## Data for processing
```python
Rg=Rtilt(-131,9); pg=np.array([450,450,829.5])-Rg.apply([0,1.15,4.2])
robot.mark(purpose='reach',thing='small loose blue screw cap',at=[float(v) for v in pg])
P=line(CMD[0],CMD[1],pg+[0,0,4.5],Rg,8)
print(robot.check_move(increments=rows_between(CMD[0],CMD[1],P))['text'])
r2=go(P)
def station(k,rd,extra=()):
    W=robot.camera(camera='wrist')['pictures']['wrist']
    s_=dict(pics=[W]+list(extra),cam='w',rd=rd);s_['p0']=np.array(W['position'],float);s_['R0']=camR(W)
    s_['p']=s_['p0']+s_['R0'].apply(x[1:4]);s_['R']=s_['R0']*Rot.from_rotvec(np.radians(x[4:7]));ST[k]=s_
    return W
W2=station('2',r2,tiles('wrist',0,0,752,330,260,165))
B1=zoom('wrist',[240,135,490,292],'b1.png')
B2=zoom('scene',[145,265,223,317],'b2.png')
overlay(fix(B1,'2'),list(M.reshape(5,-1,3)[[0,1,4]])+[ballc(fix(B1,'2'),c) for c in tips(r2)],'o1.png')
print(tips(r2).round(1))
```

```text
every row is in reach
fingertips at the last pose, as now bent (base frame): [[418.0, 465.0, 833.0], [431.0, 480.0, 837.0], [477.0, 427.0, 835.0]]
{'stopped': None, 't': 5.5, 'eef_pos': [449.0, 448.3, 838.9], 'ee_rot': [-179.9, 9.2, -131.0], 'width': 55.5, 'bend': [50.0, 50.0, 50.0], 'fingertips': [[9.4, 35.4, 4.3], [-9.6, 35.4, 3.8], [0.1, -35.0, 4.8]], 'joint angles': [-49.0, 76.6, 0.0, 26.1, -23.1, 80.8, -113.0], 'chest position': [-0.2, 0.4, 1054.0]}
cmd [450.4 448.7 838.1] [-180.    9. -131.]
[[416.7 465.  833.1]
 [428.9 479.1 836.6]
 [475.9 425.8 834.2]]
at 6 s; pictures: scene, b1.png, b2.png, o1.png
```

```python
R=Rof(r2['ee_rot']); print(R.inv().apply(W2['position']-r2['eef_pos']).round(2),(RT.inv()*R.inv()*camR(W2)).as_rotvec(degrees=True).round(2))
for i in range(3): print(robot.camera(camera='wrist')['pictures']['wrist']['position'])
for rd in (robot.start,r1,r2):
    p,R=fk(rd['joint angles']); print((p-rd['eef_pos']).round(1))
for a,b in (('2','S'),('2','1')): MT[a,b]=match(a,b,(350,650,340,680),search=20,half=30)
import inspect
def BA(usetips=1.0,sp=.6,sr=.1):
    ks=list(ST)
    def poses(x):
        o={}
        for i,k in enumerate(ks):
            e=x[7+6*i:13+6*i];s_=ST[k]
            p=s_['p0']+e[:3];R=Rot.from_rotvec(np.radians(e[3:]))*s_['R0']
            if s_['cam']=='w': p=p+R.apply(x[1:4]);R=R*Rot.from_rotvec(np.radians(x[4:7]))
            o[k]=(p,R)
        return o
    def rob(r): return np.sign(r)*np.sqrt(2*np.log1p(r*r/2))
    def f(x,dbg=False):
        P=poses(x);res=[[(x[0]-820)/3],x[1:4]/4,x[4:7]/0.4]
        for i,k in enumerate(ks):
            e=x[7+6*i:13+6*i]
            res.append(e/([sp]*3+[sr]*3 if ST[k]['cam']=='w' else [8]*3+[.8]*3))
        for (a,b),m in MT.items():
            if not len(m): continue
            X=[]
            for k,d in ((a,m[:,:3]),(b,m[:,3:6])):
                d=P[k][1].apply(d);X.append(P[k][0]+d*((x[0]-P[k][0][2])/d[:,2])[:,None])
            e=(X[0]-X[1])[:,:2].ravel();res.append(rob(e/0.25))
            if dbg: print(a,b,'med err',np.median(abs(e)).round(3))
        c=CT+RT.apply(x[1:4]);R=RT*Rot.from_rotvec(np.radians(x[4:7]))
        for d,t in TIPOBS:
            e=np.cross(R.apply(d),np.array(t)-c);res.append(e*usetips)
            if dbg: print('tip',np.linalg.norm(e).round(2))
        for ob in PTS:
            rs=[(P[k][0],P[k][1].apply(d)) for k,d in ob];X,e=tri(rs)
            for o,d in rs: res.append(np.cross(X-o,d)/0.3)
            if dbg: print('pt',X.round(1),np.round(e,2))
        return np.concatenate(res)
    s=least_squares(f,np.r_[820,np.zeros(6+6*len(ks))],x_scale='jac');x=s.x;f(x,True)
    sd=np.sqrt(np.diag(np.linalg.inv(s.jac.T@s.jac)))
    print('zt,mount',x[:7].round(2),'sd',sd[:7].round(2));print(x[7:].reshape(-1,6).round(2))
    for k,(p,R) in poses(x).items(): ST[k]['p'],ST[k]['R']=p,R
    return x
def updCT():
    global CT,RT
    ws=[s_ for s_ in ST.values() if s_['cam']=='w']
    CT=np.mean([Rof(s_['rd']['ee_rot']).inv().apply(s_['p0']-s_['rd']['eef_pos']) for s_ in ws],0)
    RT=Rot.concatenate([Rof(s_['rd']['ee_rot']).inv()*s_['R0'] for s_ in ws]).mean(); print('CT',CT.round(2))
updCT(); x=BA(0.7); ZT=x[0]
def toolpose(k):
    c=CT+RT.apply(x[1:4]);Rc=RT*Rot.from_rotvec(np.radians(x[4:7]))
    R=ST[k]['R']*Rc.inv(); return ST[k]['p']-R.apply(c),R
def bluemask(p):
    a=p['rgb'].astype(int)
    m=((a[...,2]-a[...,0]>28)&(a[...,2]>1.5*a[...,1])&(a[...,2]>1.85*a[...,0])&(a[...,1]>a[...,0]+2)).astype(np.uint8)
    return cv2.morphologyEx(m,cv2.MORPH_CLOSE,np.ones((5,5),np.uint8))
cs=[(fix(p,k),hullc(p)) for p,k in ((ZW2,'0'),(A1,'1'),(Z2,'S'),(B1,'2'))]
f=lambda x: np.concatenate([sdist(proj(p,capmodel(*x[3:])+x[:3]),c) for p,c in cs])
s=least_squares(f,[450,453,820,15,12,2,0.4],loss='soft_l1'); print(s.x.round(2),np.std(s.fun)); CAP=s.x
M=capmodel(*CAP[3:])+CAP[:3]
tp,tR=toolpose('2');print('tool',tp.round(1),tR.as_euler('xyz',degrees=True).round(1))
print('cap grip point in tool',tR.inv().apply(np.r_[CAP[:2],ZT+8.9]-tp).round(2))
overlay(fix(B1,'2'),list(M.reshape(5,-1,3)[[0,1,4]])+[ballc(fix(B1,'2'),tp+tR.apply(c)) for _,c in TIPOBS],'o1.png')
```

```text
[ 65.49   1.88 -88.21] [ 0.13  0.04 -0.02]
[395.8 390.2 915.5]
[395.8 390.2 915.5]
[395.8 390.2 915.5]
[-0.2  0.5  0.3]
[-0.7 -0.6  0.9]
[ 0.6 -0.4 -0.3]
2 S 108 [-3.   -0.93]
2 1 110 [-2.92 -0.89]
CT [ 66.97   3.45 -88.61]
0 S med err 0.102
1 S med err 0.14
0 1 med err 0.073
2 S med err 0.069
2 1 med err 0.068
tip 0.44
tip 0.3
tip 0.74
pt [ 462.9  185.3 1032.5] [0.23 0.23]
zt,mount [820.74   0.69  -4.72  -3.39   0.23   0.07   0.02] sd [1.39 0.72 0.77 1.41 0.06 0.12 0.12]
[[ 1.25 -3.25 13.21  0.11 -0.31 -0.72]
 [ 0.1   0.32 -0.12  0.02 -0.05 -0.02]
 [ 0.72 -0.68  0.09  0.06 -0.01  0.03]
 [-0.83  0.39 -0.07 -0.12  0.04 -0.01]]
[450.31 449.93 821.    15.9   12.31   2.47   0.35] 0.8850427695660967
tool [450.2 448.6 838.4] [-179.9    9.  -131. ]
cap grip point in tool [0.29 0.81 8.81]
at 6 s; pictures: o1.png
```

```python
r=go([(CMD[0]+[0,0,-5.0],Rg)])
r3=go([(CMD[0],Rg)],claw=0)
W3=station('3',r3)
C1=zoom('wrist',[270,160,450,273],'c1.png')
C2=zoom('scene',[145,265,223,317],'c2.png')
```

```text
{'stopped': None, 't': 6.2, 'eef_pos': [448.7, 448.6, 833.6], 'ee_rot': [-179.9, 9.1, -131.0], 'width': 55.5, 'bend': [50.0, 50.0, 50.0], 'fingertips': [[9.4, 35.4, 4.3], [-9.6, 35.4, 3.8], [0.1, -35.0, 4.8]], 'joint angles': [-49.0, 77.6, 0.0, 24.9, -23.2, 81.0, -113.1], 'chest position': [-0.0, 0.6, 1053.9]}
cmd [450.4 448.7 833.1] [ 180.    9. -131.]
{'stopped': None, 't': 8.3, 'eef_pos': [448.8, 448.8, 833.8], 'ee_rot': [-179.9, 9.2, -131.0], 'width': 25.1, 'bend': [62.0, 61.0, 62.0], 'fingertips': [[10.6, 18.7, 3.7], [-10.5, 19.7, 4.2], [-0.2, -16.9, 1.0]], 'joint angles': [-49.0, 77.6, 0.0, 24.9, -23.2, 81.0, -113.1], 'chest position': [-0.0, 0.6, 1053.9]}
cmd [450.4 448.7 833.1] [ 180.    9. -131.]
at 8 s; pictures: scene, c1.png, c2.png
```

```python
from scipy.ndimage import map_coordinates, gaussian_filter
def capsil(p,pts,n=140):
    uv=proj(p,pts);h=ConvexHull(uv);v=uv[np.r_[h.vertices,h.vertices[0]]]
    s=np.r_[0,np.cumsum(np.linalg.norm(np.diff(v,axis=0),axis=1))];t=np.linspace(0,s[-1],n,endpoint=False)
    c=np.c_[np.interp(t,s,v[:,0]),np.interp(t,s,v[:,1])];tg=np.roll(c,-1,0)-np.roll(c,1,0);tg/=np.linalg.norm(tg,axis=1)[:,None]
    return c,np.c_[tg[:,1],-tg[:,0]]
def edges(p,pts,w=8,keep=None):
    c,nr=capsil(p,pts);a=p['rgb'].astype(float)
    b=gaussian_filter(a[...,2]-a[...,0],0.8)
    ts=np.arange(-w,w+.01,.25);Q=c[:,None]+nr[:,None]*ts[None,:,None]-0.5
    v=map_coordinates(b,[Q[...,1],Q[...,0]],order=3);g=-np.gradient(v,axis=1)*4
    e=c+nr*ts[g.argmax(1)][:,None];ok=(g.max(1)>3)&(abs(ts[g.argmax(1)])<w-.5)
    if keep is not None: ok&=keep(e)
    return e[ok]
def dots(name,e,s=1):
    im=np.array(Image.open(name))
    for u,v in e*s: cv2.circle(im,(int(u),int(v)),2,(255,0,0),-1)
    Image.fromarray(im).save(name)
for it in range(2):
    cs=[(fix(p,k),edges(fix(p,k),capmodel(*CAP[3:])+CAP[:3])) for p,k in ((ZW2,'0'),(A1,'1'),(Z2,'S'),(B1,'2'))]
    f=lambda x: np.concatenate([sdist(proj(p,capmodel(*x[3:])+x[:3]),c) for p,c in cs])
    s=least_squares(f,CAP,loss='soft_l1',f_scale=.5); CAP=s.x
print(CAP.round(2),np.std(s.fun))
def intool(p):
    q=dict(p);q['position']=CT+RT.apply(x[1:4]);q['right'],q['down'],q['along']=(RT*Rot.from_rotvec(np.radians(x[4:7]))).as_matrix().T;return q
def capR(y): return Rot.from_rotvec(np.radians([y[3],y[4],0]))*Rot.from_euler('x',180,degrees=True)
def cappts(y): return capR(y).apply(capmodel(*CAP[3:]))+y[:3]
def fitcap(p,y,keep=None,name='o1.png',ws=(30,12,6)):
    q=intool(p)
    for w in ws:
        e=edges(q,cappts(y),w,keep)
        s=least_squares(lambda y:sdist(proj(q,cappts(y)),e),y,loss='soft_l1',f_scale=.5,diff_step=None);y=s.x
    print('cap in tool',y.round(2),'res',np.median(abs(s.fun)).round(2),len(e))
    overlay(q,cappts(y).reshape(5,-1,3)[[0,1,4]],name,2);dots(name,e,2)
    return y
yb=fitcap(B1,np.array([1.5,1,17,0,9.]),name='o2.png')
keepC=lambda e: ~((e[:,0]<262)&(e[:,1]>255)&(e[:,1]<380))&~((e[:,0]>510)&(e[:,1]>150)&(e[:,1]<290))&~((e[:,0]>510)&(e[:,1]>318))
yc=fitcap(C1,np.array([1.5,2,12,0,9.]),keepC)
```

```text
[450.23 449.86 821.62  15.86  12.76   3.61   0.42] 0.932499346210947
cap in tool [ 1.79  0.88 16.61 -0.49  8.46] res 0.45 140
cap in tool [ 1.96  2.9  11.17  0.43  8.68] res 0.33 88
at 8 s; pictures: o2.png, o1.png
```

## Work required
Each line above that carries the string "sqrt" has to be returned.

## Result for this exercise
    def rob(r): return np.sign(r)*np.sqrt(2*np.log1p(r*r/2))
    sd=np.sqrt(np.diag(np.linalg.inv(s.jac.T@s.jac)))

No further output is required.